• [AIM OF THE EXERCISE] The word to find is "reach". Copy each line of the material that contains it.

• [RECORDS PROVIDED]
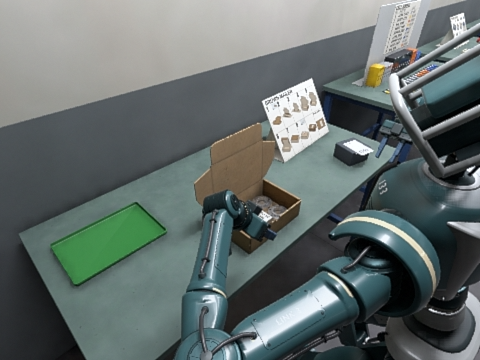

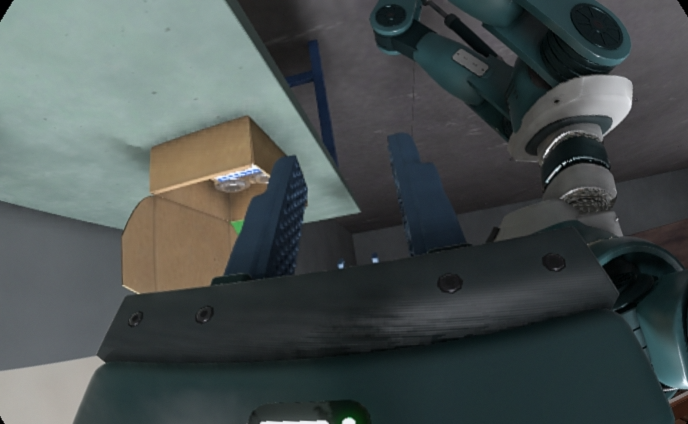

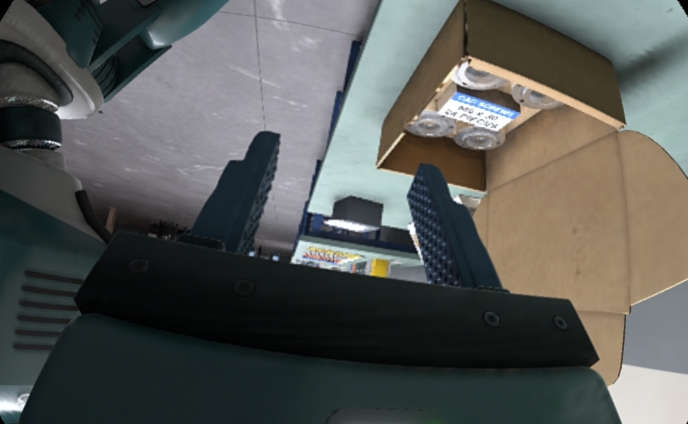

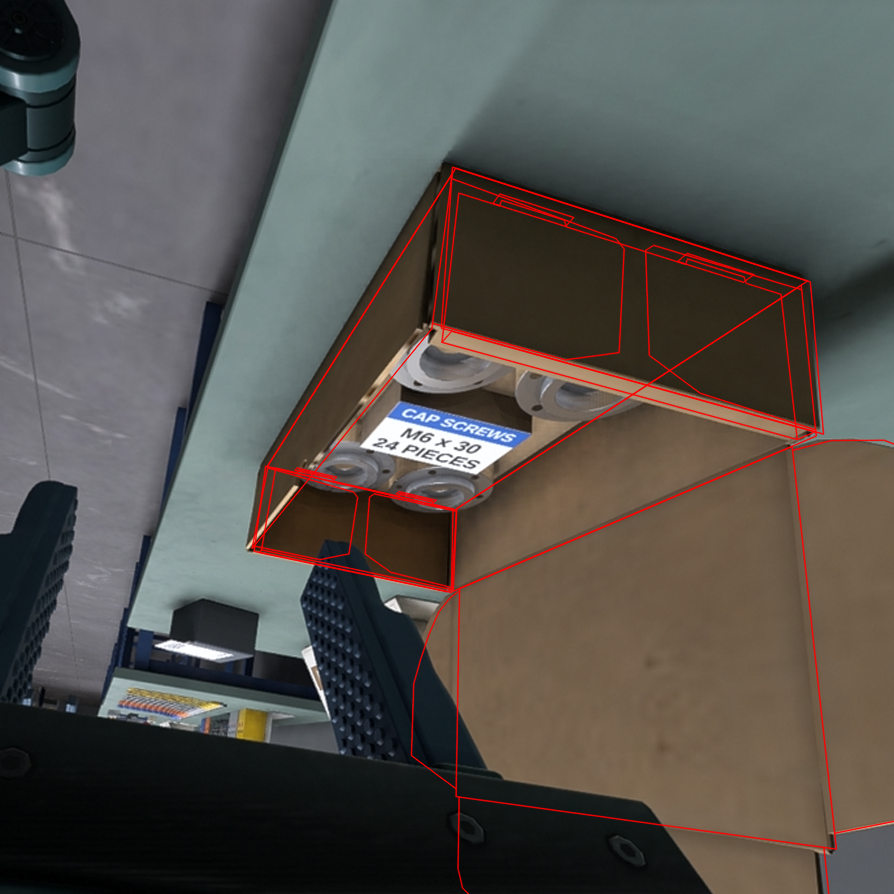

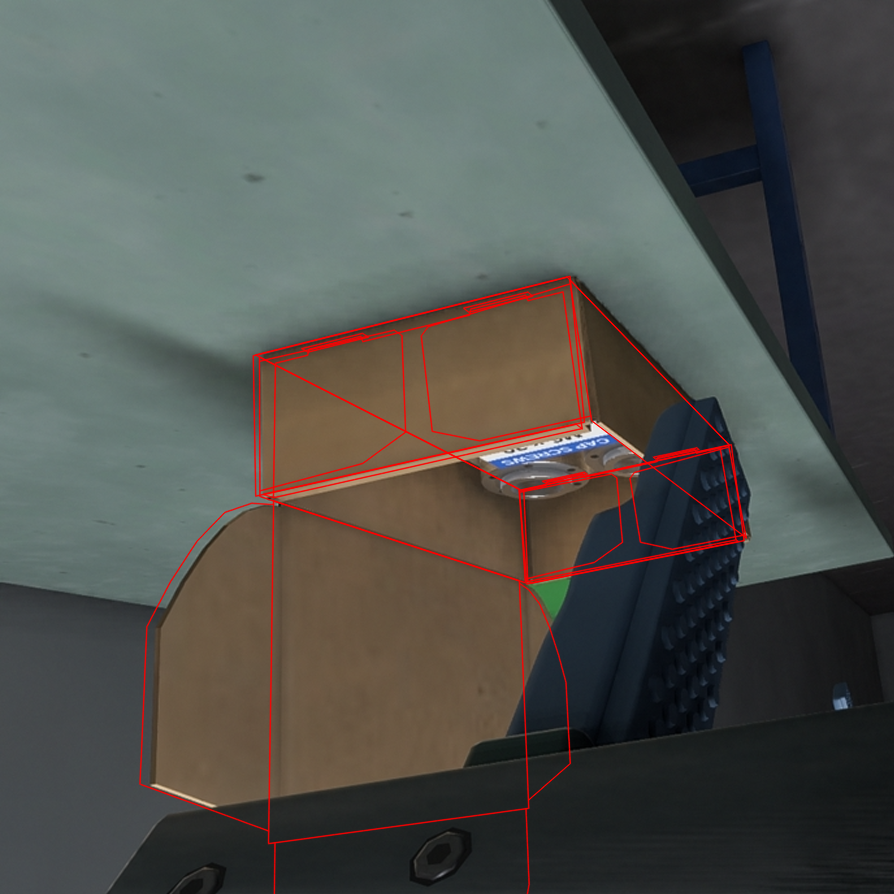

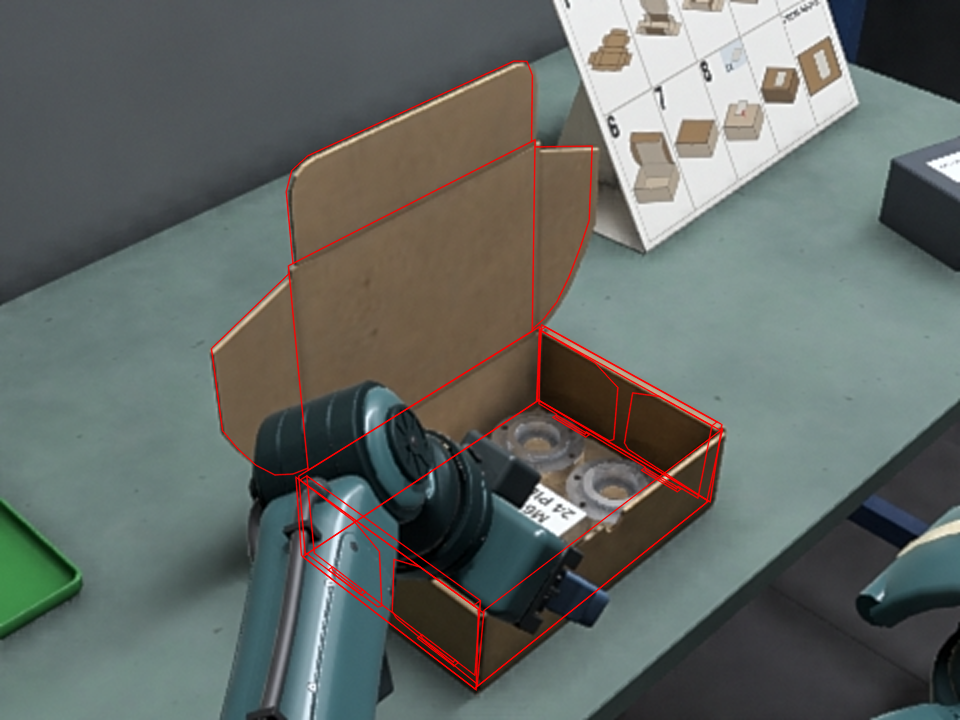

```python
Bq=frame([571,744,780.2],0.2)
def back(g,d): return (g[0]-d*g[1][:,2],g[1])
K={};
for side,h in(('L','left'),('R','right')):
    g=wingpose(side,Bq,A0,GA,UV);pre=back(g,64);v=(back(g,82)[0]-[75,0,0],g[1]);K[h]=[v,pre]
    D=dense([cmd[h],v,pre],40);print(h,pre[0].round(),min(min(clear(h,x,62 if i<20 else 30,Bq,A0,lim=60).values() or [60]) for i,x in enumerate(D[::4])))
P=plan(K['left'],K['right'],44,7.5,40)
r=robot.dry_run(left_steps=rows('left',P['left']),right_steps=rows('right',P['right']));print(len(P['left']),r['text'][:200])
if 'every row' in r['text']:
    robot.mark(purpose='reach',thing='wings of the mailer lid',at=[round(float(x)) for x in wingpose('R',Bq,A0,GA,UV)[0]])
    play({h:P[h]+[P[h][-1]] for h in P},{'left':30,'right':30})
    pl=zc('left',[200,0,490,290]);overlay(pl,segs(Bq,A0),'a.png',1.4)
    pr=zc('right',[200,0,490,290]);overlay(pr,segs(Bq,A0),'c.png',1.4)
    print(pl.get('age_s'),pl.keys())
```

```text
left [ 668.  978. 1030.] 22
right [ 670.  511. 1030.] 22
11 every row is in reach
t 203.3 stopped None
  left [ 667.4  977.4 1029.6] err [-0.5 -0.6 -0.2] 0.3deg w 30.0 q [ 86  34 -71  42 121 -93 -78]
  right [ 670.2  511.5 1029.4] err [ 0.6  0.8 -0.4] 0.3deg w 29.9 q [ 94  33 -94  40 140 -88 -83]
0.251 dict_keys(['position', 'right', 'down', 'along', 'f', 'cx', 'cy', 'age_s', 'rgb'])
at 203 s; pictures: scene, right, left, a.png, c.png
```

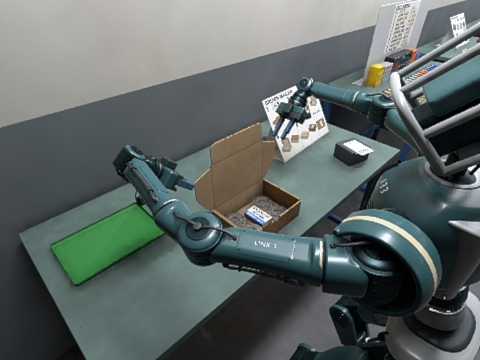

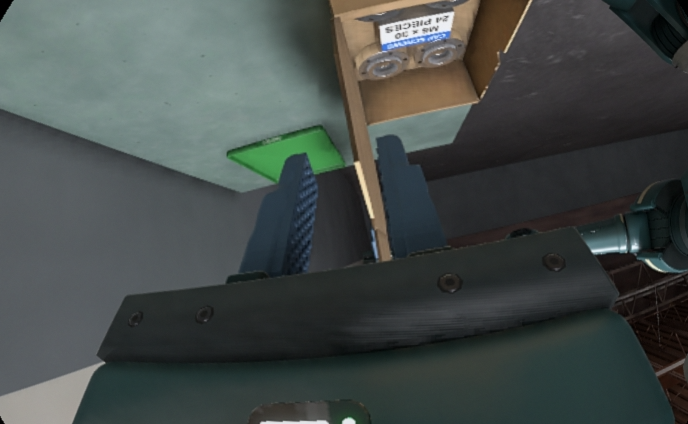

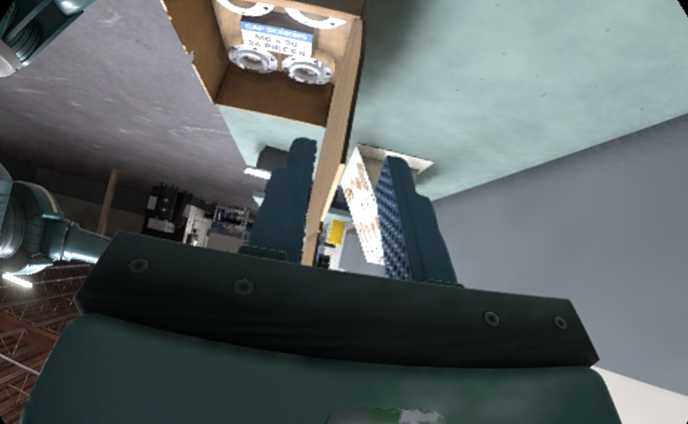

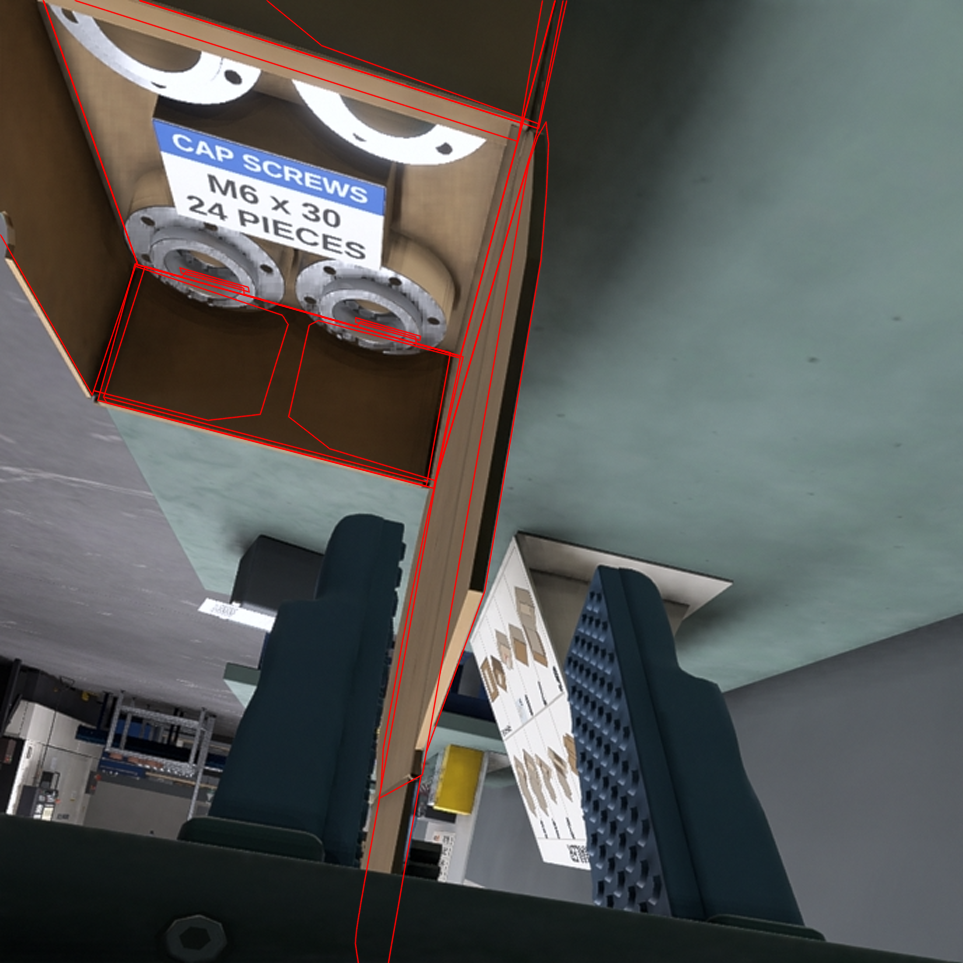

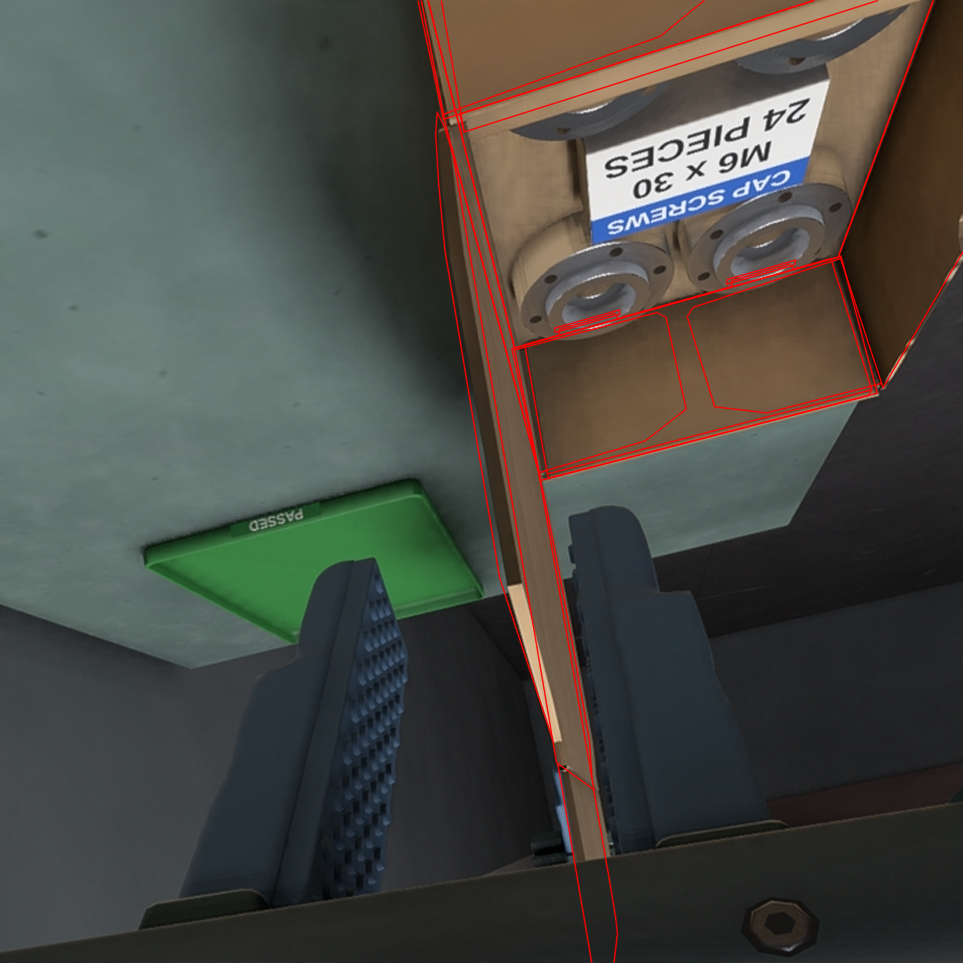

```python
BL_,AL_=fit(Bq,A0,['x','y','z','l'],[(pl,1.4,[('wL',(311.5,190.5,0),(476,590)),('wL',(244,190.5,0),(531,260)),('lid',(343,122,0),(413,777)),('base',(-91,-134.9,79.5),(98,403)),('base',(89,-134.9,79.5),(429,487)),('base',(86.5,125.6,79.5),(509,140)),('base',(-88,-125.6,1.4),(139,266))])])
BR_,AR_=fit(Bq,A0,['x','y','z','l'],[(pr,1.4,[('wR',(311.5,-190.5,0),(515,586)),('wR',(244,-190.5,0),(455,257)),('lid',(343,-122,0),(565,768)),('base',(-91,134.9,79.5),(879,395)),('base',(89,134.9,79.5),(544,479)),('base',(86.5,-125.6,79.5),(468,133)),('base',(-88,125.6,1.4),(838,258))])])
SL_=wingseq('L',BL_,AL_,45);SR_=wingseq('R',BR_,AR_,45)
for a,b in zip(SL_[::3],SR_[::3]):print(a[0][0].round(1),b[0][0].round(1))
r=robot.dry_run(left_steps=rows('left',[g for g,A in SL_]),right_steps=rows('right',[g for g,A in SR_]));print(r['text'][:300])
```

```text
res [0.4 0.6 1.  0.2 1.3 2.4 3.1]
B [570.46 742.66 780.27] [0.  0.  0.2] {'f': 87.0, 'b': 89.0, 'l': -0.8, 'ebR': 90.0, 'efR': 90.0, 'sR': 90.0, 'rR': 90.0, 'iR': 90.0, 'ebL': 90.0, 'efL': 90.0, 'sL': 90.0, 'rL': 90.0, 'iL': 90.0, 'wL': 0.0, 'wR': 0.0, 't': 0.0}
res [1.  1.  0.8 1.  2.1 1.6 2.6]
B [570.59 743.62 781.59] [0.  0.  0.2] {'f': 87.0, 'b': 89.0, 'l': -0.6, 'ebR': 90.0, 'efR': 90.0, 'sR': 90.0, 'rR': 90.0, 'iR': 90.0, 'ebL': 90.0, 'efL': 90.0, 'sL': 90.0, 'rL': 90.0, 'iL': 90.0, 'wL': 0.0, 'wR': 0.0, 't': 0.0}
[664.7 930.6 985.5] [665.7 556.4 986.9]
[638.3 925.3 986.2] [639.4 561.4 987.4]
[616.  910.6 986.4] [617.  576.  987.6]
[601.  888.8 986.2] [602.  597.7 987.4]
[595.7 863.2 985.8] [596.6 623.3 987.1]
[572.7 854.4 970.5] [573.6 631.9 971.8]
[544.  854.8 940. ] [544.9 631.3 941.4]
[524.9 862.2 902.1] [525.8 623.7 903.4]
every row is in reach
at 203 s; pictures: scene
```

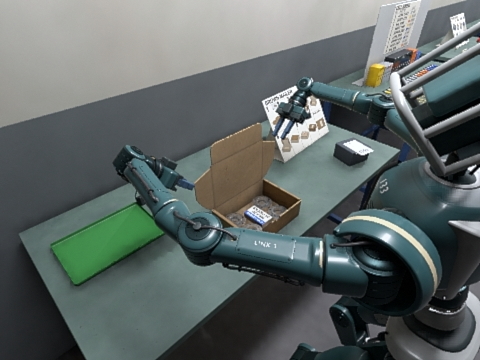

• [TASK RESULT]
    robot.mark(purpose='reach',thing='wings of the mailer lid',at=[round(float(x)) for x in wingpose('R',Bq,A0,GA,UV)[0]])
11 every row is in reach
every row is in reach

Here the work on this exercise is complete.